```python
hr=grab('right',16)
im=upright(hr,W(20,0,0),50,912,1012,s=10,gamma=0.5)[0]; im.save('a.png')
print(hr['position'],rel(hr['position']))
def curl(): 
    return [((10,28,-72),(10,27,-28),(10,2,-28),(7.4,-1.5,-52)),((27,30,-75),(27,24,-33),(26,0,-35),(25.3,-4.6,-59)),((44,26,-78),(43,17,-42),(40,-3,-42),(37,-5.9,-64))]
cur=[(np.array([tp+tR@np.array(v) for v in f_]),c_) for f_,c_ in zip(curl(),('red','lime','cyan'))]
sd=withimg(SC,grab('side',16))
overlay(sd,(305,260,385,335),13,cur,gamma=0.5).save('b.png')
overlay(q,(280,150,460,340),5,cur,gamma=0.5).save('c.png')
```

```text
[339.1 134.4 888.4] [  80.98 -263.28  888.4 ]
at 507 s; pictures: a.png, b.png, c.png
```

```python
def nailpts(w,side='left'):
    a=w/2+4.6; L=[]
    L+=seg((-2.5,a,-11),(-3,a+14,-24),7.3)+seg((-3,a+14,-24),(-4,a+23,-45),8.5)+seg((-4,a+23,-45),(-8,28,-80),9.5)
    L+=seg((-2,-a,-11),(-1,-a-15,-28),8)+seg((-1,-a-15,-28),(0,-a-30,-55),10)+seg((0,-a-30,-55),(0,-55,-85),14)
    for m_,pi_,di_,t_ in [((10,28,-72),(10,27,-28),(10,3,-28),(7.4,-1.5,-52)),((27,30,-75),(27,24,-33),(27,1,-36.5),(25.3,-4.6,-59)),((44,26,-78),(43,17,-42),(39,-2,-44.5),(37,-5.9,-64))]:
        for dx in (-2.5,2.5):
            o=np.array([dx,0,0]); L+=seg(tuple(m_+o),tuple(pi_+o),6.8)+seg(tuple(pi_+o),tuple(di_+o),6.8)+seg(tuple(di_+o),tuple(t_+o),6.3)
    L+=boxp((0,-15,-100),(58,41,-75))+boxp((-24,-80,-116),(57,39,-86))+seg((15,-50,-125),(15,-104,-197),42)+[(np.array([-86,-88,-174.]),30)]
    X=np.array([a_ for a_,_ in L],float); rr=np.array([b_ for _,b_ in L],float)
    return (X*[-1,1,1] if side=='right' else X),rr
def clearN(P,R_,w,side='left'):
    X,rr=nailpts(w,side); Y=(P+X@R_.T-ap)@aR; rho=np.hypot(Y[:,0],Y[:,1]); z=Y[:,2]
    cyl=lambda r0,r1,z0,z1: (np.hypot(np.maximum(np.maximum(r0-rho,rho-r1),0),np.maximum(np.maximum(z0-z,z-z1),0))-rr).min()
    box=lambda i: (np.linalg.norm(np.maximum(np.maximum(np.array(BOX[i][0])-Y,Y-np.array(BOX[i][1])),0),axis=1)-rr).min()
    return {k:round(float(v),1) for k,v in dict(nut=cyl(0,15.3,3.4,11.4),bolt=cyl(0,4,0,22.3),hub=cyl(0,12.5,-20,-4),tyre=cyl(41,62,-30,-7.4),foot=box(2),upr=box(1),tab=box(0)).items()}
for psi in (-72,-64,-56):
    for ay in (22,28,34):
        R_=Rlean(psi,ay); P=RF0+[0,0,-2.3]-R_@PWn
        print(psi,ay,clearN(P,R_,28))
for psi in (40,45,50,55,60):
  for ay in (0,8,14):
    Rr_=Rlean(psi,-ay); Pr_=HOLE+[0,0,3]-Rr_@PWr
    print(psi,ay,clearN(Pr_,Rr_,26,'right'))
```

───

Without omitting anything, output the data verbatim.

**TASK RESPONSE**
```python
hr=grab('right',16)
im=upright(hr,W(20,0,0),50,912,1012,s=10,gamma=0.5)[0]; im.save('a.png')
print(hr['position'],rel(hr['position']))
def curl(): 
    return [((10,28,-72),(10,27,-28),(10,2,-28),(7.4,-1.5,-52)),((27,30,-75),(27,24,-33),(26,0,-35),(25.3,-4.6,-59)),((44,26,-78),(43,17,-42),(40,-3,-42),(37,-5.9,-64))]
cur=[(np.array([tp+tR@np.array(v) for v in f_]),c_) for f_,c_ in zip(curl(),('red','lime','cyan'))]
sd=withimg(SC,grab('side',16))
overlay(sd,(305,260,385,335),13,cur,gamma=0.5).save('b.png')
overlay(q,(280,150,460,340),5,cur,gamma=0.5).save('c.png')
```

```text
[339.1 134.4 888.4] [  80.98 -263.28  888.4 ]
at 507 s; pictures: a.png, b.png, c.png
```

```python
def nailpts(w,side='left'):
    a=w/2+4.6; L=[]
    L+=seg((-2.5,a,-11),(-3,a+14,-24),7.3)+seg((-3,a+14,-24),(-4,a+23,-45),8.5)+seg((-4,a+23,-45),(-8,28,-80),9.5)
    L+=seg((-2,-a,-11),(-1,-a-15,-28),8)+seg((-1,-a-15,-28),(0,-a-30,-55),10)+seg((0,-a-30,-55),(0,-55,-85),14)
    for m_,pi_,di_,t_ in [((10,28,-72),(10,27,-28),(10,3,-28),(7.4,-1.5,-52)),((27,30,-75),(27,24,-33),(27,1,-36.5),(25.3,-4.6,-59)),((44,26,-78),(43,17,-42),(39,-2,-44.5),(37,-5.9,-64))]:
        for dx in (-2.5,2.5):
            o=np.array([dx,0,0]); L+=seg(tuple(m_+o),tuple(pi_+o),6.8)+seg(tuple(pi_+o),tuple(di_+o),6.8)+seg(tuple(di_+o),tuple(t_+o),6.3)
    L+=boxp((0,-15,-100),(58,41,-75))+boxp((-24,-80,-116),(57,39,-86))+seg((15,-50,-125),(15,-104,-197),42)+[(np.array([-86,-88,-174.]),30)]
    X=np.array([a_ for a_,_ in L],float); rr=np.array([b_ for _,b_ in L],float)
    return (X*[-1,1,1] if side=='right' else X),rr
def clearN(P,R_,w,side='left'):
    X,rr=nailpts(w,side); Y=(P+X@R_.T-ap)@aR; rho=np.hypot(Y[:,0],Y[:,1]); z=Y[:,2]
    cyl=lambda r0,r1,z0,z1: (np.hypot(np.maximum(np.maximum(r0-rho,rho-r1),0),np.maximum(np.maximum(z0-z,z-z1),0))-rr).min()
    box=lambda i: (np.linalg.norm(np.maximum(np.maximum(np.array(BOX[i][0])-Y,Y-np.array(BOX[i][1])),0),axis=1)-rr).min()
    return {k:round(float(v),1) for k,v in dict(nut=cyl(0,15.3,3.4,11.4),bolt=cyl(0,4,0,22.3),hub=cyl(0,12.5,-20,-4),tyre=cyl(41,62,-30,-7.4),foot=box(2),upr=box(1),tab=box(0)).items()}
for psi in (-72,-64,-56):
    for ay in (22,28,34):
        R_=Rlean(psi,ay); P=RF0+[0,0,-2.3]-R_@PWn
        print(psi,ay,clearN(P,R_,28))
for psi in (40,45,50,55,60):
  for ay in (0,8,14):
    Rr_=Rlean(psi,-ay); Pr_=HOLE+[0,0,3]-Rr_@PWr
    print(psi,ay,clearN(Pr_,Rr_,26,'right'))
```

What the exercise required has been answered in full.